This week, 12-18 June 2023, is World Men’s Health Week and it reminds me of my own recent battles with cancer – two and a half times in fact.
I wrote a similar story some years ago about my battles with cancer.
Years ago I had testicular cancer, then shortly before COVID, I had treatment for anal cancer. I’m glad to say I’m now cancer free and getting on with my life…
The battle that almost was, came in the form of a tiny spot on my neck four years ago; that was post the anal cancer scare. It was during an annual skin check with my dermatologist. Looking over my body he noticed a spot on my neck, inconspicuous at first, but when he had a serious look, he said: “Hmm, let’s keep an eye on this for the next six months.”
I didn’t say much at first, but he must have seen the fear in my eyes. He then said, “You know what, with your recent past, let’s get a biopsy and go from there.”

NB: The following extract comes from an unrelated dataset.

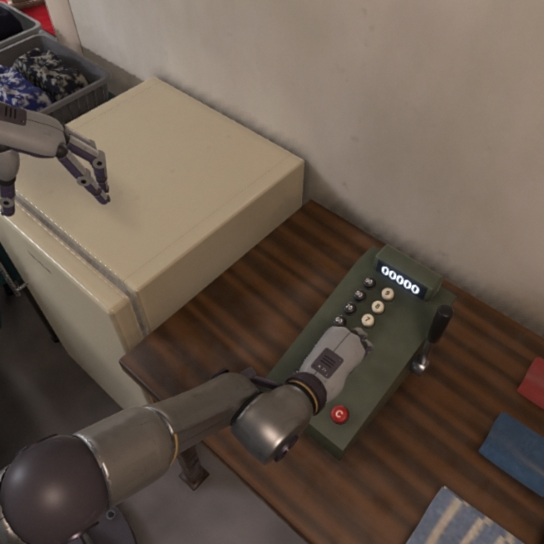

Then I was scared. Not again, I thought to myself. On the train back to work my mind was racing. I considered all of the worst possible outcomes… Was it melanoma or cancer? Would I need radiation? Was I facing death?

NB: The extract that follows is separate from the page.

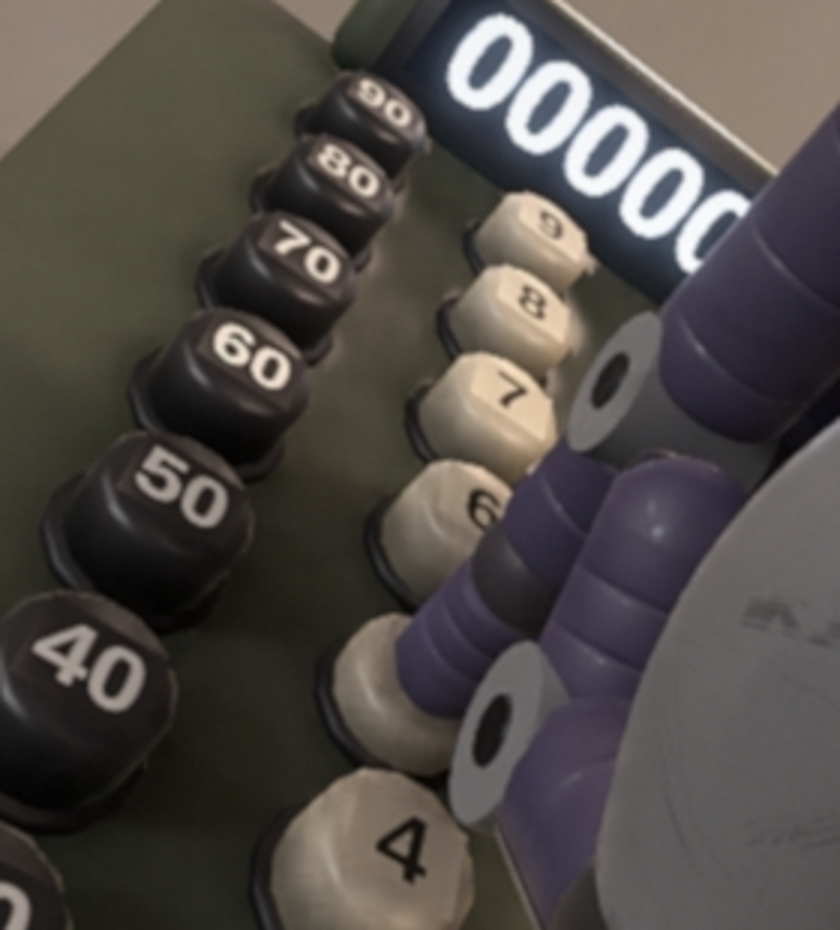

The results came back. You know what? It was the early stages of melanoma. The good thing was, it was very treatable. I’ve got a nice thin scar on my neck to show for it. I’m no doctor, but because we diagnosed it early and treated it early, I’m okay. I recovered really well.
The theme for Men’s Health Week this year is Healthy Habits – something I’m pleased I’ve maintained, which led to my early diagnosis. This week I’m sure we’ll talk about lots of aspects of men’s health, from cancer to addiction, depression and other aspects of mental health. They’re all important issues.
I’d only like to leave you with one simple message:
See something, do something.
Don’t be the guy (or the girl) who sits on their hands when it comes to your health and hopes it goes away. Doing nothing is not smart – its’ plain dumb, in fact!
Create a healthy habit to see your doctor, dentist, myotherapist or naturopath. Schedule regular self-care appointments and don’t put them off.
Finally, here’s some tips from my previous article that are just as relevant today:
- See something, do something: there are two types of people: those who go to the doctor, and those who don’t. Be the former.
- Get an opinion from a healthcare specialist: not Google. Find someone caring who you can talk to openly in private.
- Talk to others: keeping it to yourself only raises your stress levels and the internal chatter can be scary. Talk to family and friends, ask for help and don’t be afraid to show your vulnerabilities.
- Stay positive: it makes a huge difference. Surround yourself with positive energy and positive people. Getting an early diagnosis is key and helps combat the negative aspects of the situation.
This is a good time to book in your next check-up. Do it today!
How have you worked through any challenging health issues? How did you tackle them, any tips you can share?